12th I’m about to give a presentation to second and third-year students on the BA photography degree course at the London College of Communication. I assume the role of Tom Cruise in Magnolia and imagine the confidence I will thrust on their expectant minds. British Gas call to demand payment on an outstanding amount and suggest I install a pay-as-you-go meter; I shuffle in to the classroom.
15th HOST Gallery, the self-appointed home of photojournalism and home of Foto8, is to close. With nostalgia and regret, I attend the gallery’s final opening and Foto8 office contents sale. The bin is on sale for £1; I check inside to see if it includes my rejected exhibition submissions.
21st I hear a report on the news that liver disease is on the rise due to the increase in people drinking at home; I resolve to do most of my drinking down the pub.
14th I’m on en route to Lapland to meet the real Santa Claus. On a five-hour stop over at Helsinki airport I fail to blag complimentary press access to the One World alliance lounge and its grotto of free booze. A glass of wine at the airport is €8.... Fifty-six euros later I’m about to board the flight to Rovaniemi, the official home of Santa. Families with chidlren board first; I board last and buckle up in my Busininess Claus seat.
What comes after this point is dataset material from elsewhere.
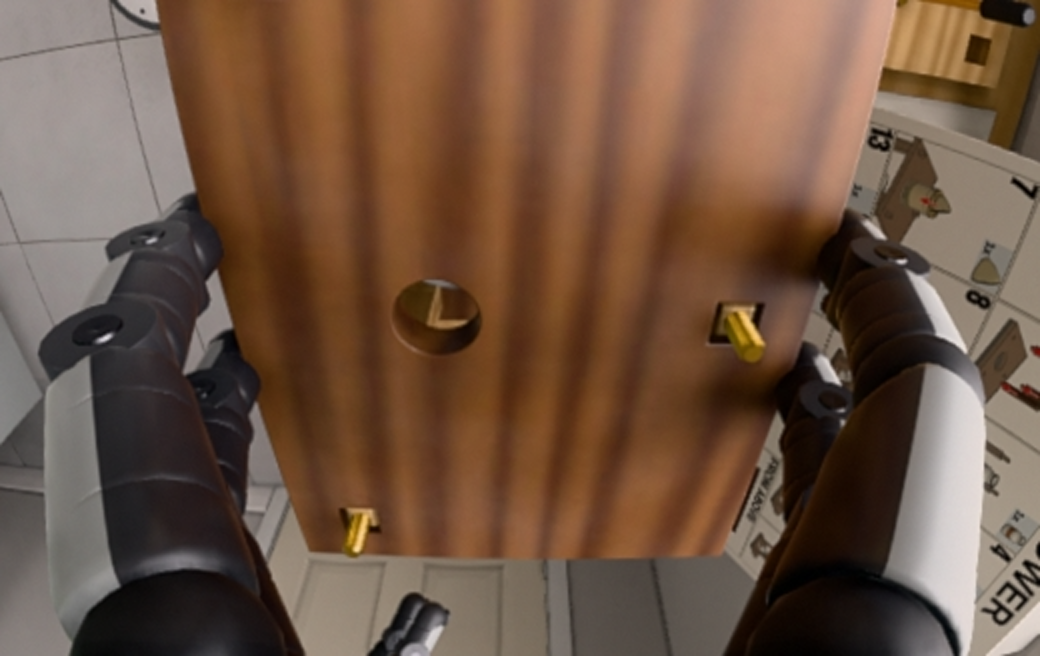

Arriving at the Santa Claus hotel, crying kids, tired kids and kids high on sugar bounce around the bar; I order a double Finlandia vodka and check my itinerary for the trip organised by the Lappish tourist board: ‘Visit to market days: Unique Arctic handicrafts at Arktikum’. I finger the baggage tag on my luggage, it has the Helsinki airport code printed in bold: HEL
16th I meet the real Santa; he’s a lot fatter in real life. Santa’s concerned digital files taken today will not survive in 30 years. I hand over the hand-written letter from my daughter and add that she’d also like a Western Digital My Book Thunderbolt Duo 6TB Desktop External Dual Drive Storage System with RAID. Back at the Santa Claus hotel, I read plans for the evening and the plans are for dinner at Nili, one of Finland’s finest restaurants. In anticipation of the Lappish feast I peruse the online menu and prepare my pallette for the bear meatballs, potato puree, oven baked root vegetables, black currant jelly and unripened cheese pepper sauce washed down with a bottle of sparkling cloudberry wine. On arrival at Nili, the waitress informs the Lappish tourist board have ordered on my behalf and I’m restricted to two glasses of wine; red or white. I’m not much of a pudding man and ask if I can exchange my baked apple for an extra glass of red; I am informed I cannot.
24th My tears taste of cider so I decide to stay in bed and cry all day.